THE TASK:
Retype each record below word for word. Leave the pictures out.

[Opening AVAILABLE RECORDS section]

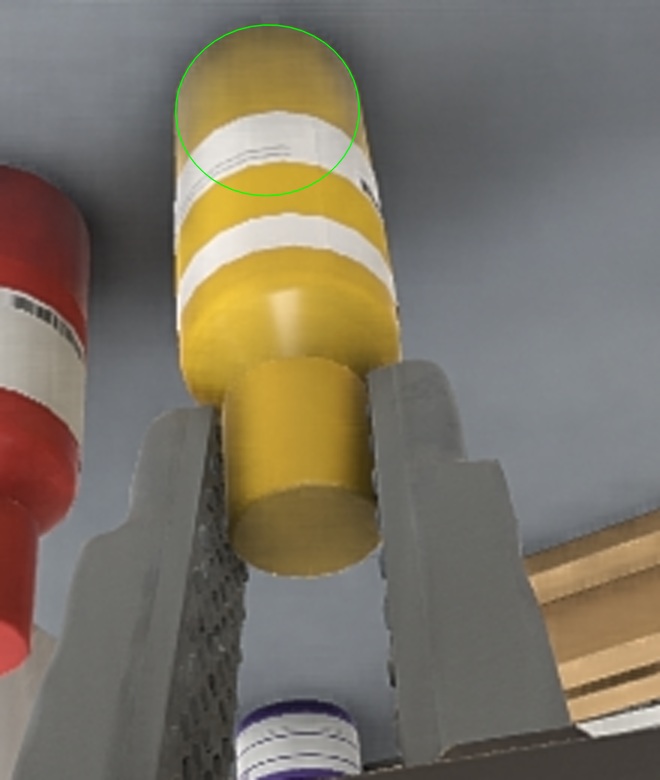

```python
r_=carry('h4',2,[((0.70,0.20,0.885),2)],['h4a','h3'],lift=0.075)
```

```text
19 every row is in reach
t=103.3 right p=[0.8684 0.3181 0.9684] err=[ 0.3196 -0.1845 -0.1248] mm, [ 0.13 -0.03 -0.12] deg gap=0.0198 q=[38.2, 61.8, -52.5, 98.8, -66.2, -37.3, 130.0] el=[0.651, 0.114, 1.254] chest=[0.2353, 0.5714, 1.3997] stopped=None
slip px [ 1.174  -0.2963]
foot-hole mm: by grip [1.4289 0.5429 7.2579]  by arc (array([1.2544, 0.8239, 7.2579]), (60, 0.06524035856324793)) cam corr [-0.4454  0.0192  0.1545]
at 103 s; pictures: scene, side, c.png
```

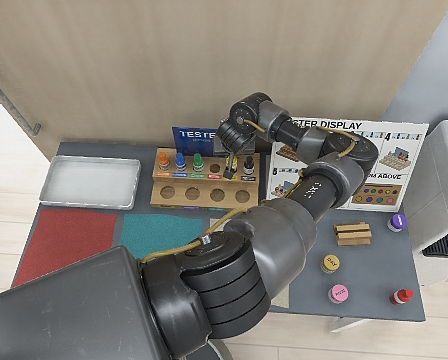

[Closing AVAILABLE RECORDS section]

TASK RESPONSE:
```python
r_=carry('h4',2,[((0.70,0.20,0.885),2)],['h4a','h3'],lift=0.075)
```

```text
19 every row is in reach
t=103.3 right p=[0.8684 0.3181 0.9684] err=[ 0.3196 -0.1845 -0.1248] mm, [ 0.13 -0.03 -0.12] deg gap=0.0198 q=[38.2, 61.8, -52.5, 98.8, -66.2, -37.3, 130.0] el=[0.651, 0.114, 1.254] chest=[0.2353, 0.5714, 1.3997] stopped=None
slip px [ 1.174  -0.2963]
foot-hole mm: by grip [1.4289 0.5429 7.2579]  by arc (array([1.2544, 0.8239, 7.2579]), (60, 0.06524035856324793)) cam corr [-0.4454  0.0192  0.1545]
at 103 s; pictures: scene, side, c.png
```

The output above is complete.